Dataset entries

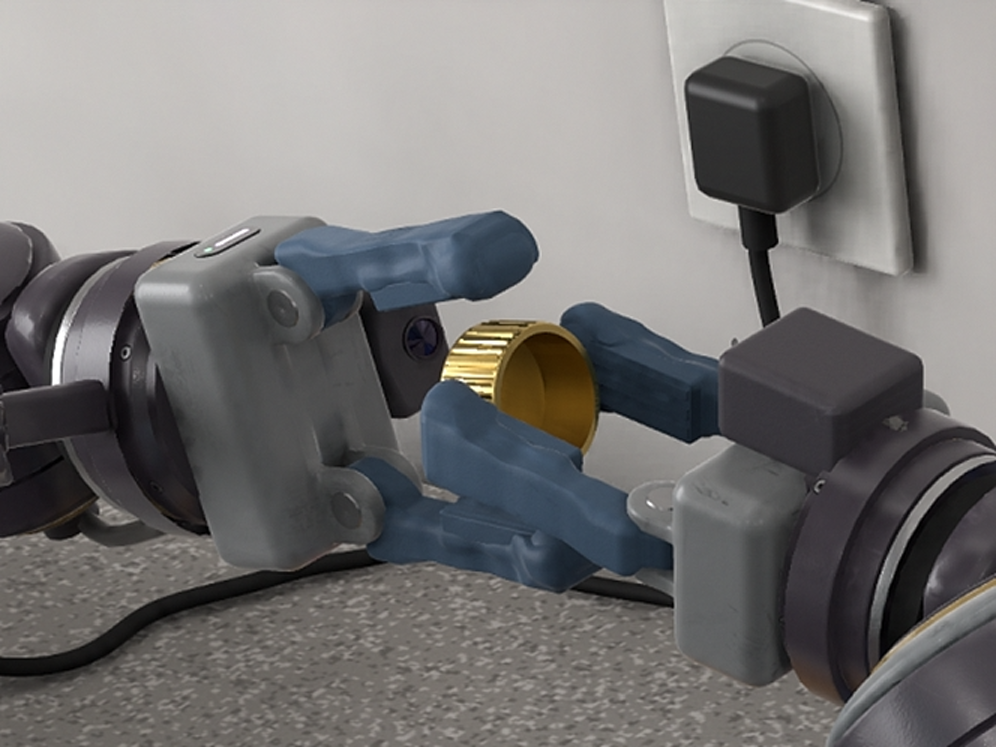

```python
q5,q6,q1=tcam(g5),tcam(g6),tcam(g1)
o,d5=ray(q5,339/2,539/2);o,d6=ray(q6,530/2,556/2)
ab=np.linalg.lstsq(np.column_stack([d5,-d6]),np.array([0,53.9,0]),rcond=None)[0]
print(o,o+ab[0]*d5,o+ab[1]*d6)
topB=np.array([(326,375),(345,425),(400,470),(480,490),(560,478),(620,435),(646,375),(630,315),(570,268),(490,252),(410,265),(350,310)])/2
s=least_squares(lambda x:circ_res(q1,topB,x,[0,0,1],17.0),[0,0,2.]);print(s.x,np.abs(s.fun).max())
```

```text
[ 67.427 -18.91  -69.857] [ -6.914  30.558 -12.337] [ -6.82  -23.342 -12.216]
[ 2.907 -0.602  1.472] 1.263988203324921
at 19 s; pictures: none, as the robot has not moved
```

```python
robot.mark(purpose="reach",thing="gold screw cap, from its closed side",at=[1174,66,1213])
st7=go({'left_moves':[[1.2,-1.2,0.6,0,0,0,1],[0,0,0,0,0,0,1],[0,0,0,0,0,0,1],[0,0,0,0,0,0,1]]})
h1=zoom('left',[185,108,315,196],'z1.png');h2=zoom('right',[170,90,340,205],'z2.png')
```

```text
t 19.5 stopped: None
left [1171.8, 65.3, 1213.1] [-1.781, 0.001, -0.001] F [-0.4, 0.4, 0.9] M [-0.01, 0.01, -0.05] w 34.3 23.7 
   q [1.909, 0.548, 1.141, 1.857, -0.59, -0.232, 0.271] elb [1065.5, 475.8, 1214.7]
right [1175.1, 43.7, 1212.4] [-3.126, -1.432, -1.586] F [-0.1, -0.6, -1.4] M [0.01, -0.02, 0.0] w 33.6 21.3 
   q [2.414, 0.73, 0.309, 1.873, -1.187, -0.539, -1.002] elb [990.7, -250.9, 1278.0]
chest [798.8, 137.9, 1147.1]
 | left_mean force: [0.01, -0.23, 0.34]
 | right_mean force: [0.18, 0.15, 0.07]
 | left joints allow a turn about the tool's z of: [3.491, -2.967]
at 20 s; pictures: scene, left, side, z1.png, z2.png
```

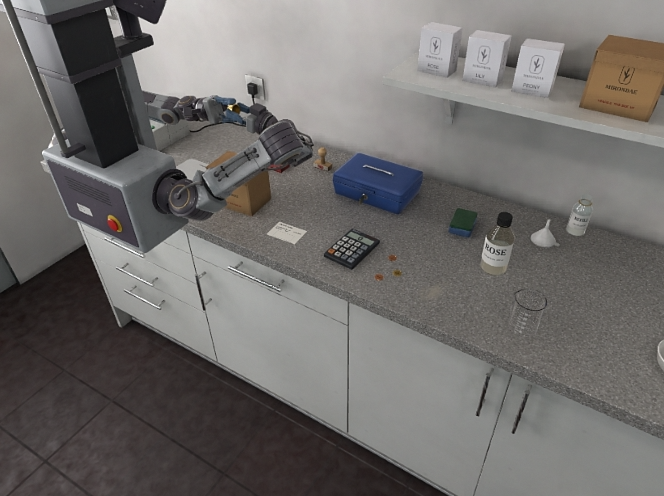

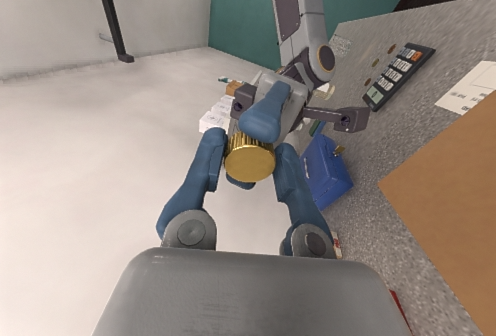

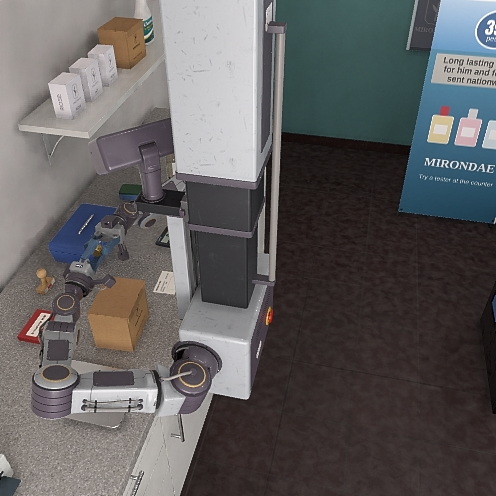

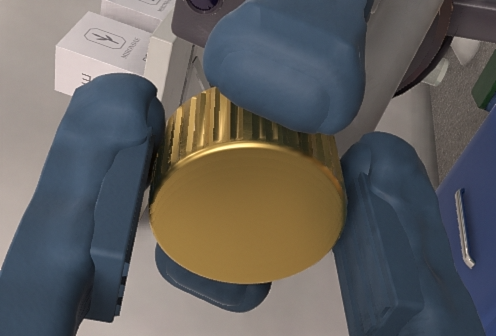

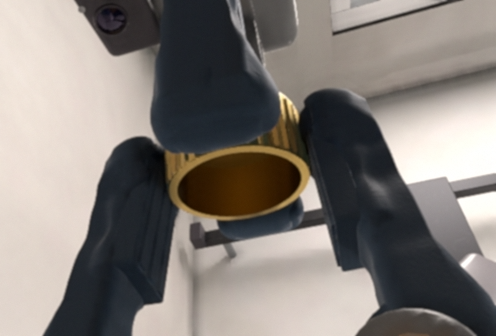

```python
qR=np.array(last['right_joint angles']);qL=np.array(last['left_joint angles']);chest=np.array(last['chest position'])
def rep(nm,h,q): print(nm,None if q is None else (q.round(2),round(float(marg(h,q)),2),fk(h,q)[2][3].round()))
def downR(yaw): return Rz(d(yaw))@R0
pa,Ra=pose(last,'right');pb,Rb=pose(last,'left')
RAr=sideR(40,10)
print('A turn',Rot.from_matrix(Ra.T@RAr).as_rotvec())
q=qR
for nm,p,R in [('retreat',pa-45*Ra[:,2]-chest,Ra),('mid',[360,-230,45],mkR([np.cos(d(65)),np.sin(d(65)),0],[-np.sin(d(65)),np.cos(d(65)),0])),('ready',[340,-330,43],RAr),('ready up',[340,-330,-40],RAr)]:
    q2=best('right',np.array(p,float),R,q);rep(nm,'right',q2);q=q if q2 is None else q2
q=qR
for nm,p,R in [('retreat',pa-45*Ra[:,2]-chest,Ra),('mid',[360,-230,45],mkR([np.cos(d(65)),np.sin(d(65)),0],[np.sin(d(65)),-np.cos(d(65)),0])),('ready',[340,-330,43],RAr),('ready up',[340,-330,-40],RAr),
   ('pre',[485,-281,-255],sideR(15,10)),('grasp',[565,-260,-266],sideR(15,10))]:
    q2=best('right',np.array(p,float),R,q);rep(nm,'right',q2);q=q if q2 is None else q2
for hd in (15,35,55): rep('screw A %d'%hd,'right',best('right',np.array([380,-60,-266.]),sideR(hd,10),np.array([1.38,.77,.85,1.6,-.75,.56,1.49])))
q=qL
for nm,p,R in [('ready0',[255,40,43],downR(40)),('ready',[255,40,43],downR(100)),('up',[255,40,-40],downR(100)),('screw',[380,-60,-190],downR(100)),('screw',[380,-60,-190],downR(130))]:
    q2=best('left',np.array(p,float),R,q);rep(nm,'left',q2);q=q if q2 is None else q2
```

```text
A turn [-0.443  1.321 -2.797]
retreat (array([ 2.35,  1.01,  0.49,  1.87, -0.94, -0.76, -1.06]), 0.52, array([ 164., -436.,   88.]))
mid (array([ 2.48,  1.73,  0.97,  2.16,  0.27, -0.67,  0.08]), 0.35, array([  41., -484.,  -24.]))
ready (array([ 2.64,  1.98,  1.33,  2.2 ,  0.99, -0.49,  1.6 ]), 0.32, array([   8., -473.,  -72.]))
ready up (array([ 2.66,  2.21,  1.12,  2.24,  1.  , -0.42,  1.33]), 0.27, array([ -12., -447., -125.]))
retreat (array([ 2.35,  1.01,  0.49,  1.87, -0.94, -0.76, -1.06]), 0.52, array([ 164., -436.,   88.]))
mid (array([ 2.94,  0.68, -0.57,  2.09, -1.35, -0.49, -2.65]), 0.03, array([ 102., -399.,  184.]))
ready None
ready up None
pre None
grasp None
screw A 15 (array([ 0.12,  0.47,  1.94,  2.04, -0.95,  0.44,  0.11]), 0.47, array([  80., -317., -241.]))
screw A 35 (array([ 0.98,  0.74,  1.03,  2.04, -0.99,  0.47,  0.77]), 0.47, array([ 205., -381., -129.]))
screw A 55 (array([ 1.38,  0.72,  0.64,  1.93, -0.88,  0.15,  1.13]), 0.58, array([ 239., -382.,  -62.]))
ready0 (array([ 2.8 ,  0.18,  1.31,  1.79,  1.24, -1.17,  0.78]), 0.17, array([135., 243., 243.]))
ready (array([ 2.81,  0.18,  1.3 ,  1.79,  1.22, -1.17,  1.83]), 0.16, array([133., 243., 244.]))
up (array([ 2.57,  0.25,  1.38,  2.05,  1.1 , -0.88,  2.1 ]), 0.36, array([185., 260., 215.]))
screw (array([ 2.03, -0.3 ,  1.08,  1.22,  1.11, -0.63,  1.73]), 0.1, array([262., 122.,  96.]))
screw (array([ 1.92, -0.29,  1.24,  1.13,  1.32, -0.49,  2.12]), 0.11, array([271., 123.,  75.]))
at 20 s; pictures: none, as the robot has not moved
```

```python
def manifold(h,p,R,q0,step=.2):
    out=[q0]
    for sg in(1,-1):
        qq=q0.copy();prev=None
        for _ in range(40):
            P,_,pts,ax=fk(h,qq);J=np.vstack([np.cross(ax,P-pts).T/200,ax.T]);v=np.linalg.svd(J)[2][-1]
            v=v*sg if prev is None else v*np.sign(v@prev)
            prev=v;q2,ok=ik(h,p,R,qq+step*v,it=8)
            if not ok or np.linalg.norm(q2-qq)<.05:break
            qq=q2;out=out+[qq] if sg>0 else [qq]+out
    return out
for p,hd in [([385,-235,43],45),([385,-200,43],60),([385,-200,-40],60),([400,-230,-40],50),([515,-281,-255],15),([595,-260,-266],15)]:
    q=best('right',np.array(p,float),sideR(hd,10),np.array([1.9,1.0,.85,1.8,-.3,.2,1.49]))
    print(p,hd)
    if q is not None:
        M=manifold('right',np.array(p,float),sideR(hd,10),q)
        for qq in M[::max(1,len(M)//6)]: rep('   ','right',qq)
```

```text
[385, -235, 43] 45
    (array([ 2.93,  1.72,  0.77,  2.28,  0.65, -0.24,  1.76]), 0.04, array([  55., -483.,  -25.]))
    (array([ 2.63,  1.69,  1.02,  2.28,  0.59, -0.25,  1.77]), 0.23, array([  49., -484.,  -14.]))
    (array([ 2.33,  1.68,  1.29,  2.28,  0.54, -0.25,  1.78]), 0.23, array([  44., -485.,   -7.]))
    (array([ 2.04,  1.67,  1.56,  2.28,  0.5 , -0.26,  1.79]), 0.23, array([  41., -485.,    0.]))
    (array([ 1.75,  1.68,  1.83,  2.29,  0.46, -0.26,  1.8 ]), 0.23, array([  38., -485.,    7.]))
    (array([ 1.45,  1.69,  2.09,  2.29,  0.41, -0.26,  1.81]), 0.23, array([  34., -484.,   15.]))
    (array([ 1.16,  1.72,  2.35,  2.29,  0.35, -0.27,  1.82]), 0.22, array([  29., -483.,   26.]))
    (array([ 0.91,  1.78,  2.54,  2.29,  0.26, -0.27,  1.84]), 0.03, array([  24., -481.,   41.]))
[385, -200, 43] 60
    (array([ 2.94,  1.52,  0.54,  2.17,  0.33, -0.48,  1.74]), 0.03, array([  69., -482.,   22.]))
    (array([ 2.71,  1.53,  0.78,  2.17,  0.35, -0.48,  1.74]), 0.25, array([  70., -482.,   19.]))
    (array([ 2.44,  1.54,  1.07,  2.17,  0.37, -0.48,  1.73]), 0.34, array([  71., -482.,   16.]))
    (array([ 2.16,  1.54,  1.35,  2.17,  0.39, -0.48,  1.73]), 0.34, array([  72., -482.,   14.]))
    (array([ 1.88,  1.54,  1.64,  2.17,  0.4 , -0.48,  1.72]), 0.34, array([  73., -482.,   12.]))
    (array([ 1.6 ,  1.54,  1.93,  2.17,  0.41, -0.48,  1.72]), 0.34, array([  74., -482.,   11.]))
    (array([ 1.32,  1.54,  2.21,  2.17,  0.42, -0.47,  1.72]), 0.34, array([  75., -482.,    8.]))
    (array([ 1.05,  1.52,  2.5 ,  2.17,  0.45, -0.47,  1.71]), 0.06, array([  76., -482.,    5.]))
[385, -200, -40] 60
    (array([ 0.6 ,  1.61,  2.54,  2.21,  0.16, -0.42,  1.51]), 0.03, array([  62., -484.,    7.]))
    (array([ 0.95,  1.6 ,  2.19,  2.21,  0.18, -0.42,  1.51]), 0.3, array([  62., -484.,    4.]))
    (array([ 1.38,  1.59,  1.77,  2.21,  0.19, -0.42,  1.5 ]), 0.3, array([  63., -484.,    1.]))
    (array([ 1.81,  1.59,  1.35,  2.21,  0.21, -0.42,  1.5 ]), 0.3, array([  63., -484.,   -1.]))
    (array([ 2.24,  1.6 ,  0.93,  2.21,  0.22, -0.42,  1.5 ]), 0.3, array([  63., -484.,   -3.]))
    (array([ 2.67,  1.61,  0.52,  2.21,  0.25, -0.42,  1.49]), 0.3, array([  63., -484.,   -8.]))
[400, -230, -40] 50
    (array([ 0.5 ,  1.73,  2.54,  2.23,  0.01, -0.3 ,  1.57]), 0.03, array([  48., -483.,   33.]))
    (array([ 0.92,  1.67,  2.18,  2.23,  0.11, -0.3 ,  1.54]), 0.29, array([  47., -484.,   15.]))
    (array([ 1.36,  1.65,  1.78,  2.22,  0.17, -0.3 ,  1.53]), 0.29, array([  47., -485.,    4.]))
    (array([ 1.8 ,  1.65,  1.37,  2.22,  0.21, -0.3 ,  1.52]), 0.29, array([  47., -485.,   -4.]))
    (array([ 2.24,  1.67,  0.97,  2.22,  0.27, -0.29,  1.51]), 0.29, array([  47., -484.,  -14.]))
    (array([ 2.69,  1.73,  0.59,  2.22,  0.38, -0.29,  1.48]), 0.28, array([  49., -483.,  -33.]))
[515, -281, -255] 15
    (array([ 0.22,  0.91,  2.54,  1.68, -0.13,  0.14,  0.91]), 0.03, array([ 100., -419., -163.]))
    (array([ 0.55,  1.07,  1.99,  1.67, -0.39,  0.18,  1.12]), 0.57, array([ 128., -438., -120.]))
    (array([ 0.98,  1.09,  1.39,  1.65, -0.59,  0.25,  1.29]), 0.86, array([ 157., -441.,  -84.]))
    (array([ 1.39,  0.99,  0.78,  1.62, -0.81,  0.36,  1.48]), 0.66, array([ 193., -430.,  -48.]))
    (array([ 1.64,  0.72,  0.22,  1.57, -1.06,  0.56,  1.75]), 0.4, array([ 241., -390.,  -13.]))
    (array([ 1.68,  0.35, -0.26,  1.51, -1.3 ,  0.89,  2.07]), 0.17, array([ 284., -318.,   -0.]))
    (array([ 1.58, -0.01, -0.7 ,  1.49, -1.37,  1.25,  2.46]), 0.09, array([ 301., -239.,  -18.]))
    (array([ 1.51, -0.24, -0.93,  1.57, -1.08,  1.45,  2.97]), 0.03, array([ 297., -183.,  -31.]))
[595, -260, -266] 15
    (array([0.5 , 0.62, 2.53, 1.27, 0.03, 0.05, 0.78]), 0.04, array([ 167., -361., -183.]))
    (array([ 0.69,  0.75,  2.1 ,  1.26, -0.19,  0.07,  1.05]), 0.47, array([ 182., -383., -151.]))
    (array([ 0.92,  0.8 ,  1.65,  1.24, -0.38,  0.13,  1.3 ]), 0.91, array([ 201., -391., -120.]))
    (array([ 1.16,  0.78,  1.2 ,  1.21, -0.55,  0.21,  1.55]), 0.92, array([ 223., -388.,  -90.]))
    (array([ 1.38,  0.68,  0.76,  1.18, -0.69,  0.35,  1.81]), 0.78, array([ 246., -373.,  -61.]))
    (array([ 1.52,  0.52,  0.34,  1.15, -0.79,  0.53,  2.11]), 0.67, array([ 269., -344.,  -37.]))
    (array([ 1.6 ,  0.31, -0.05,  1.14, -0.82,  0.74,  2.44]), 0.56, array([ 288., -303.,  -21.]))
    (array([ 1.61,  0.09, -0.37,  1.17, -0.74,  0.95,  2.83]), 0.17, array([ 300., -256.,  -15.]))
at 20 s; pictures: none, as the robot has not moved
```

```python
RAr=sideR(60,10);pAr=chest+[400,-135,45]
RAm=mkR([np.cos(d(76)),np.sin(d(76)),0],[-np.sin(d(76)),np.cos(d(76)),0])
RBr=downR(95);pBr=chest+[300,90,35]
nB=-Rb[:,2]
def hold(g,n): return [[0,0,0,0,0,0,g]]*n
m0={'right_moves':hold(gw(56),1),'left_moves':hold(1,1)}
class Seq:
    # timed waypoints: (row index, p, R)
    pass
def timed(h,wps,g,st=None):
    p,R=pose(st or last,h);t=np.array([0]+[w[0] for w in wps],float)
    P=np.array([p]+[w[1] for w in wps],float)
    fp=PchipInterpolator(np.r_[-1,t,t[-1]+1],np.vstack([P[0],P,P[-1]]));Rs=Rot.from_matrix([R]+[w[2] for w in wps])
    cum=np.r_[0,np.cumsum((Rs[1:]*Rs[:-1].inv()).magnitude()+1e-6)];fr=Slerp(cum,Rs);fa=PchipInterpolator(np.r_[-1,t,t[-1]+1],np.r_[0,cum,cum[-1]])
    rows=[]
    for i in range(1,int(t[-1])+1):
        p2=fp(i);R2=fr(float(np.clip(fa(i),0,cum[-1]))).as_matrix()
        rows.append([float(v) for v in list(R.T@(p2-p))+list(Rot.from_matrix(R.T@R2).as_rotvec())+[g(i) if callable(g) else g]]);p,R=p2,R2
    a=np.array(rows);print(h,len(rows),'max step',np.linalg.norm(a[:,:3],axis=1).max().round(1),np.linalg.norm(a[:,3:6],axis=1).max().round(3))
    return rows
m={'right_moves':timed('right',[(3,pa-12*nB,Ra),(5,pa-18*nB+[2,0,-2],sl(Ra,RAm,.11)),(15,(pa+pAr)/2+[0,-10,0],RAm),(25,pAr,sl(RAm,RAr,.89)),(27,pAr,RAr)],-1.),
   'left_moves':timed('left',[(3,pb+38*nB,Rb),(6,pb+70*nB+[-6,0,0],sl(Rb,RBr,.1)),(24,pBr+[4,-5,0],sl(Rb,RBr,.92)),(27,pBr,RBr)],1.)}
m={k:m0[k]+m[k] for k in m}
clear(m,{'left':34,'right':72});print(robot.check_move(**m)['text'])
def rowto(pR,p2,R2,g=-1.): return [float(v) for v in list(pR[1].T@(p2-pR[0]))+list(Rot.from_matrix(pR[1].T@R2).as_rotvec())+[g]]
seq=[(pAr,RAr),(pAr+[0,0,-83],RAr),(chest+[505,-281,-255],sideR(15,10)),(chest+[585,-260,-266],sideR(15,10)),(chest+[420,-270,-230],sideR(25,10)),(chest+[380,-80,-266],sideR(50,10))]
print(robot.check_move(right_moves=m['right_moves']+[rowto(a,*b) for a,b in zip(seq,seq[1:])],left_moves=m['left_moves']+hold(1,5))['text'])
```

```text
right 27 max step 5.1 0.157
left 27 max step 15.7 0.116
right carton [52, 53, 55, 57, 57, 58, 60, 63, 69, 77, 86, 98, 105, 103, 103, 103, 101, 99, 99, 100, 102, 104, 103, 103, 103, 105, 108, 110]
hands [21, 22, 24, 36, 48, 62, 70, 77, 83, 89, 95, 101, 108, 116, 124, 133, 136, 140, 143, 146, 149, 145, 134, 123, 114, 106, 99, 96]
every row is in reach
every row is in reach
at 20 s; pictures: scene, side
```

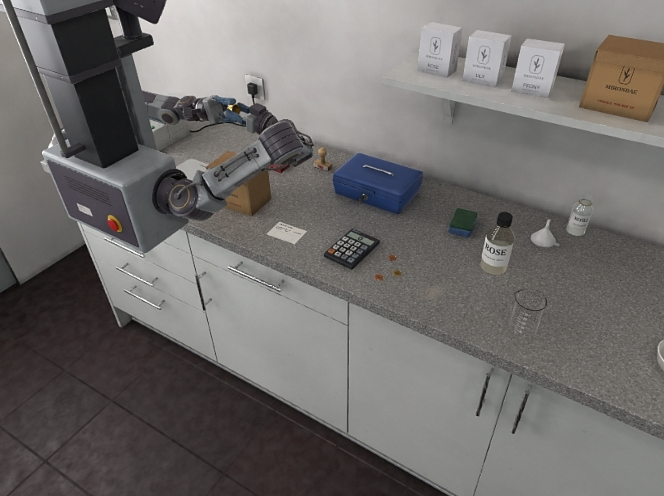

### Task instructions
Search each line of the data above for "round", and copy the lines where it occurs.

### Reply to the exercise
def rep(nm,h,q): print(nm,None if q is None else (q.round(2),round(float(marg(h,q)),2),fk(h,q)[2][3].round()))
    a=np.array(rows);print(h,len(rows),'max step',np.linalg.norm(a[:,:3],axis=1).max().round(1),np.linalg.norm(a[:,3:6],axis=1).max().round(3))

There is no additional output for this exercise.